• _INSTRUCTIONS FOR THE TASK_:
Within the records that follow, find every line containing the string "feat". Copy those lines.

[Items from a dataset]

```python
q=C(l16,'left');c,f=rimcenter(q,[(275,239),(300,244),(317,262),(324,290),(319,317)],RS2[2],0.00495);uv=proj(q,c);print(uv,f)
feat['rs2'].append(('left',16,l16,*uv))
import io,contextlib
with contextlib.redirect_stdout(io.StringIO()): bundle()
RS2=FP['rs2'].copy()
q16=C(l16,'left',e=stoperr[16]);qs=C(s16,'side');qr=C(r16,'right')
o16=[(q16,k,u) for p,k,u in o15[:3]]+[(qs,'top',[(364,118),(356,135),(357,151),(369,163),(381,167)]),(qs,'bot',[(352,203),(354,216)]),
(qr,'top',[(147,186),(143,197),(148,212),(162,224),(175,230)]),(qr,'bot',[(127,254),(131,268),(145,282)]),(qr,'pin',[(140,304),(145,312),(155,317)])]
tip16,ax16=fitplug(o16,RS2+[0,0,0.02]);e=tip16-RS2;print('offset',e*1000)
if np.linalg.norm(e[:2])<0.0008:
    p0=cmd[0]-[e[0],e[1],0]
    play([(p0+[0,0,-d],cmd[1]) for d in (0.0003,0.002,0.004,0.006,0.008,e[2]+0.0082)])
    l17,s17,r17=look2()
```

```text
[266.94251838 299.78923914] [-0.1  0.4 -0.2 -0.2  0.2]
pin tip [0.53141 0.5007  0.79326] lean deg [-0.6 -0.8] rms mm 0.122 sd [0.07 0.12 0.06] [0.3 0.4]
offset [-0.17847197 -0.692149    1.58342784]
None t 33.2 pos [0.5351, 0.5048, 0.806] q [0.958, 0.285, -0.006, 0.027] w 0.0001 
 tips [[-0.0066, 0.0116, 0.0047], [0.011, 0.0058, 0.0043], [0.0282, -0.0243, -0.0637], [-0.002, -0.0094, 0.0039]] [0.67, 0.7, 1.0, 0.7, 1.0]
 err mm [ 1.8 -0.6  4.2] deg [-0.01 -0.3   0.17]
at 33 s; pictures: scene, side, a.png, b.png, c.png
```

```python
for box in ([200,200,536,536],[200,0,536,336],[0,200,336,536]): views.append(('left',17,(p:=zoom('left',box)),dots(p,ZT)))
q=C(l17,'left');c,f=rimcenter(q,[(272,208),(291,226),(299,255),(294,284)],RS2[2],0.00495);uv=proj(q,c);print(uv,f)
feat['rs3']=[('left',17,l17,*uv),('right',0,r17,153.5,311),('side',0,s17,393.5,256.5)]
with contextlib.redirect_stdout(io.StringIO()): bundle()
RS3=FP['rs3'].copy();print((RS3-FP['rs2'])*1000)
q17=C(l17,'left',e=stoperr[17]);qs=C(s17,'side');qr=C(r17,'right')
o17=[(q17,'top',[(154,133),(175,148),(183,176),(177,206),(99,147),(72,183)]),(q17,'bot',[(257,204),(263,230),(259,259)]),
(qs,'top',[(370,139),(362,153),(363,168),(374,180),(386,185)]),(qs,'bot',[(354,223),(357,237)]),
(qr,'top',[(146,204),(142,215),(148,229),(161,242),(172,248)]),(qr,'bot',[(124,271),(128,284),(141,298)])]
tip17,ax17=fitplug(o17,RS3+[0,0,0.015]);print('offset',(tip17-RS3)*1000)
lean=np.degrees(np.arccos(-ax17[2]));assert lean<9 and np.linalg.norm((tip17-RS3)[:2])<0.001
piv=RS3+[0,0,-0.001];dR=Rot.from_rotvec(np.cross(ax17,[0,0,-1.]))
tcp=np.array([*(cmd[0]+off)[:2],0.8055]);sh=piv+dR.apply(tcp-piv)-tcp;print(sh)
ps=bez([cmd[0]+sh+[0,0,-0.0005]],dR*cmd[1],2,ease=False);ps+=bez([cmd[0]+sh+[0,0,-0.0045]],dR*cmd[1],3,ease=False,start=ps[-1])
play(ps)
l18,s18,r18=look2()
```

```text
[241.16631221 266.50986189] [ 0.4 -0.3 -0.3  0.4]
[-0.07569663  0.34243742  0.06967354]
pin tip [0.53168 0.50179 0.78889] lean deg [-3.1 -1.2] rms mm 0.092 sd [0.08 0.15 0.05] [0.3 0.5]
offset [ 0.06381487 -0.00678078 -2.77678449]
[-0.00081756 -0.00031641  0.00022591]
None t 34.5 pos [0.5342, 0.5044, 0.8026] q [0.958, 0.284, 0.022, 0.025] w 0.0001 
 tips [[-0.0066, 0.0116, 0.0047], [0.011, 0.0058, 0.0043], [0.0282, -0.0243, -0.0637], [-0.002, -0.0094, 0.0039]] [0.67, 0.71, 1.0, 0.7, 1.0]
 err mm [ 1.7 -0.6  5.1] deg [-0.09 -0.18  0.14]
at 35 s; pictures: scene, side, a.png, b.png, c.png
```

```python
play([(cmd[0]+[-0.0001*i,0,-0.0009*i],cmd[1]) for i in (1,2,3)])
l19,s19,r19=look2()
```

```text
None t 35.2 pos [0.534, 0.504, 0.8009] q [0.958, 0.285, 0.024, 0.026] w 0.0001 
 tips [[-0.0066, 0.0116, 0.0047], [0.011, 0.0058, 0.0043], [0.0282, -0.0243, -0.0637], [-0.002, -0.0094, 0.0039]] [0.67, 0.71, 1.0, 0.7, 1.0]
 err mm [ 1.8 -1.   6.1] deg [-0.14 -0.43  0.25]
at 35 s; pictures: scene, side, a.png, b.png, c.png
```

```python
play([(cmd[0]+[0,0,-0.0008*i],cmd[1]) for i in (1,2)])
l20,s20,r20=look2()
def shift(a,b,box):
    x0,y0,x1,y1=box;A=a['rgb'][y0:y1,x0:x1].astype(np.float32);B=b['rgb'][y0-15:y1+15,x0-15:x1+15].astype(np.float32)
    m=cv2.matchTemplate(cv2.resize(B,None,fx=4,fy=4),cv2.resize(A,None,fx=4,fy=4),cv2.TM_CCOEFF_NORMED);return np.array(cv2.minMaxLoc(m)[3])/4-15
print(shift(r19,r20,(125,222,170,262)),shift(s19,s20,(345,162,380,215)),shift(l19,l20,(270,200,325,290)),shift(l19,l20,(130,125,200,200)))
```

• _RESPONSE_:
feat['rs2'].append(('left',16,l16,*uv))
feat['rs3']=[('left',17,l17,*uv),('right',0,r17,153.5,311),('side',0,s17,393.5,256.5)]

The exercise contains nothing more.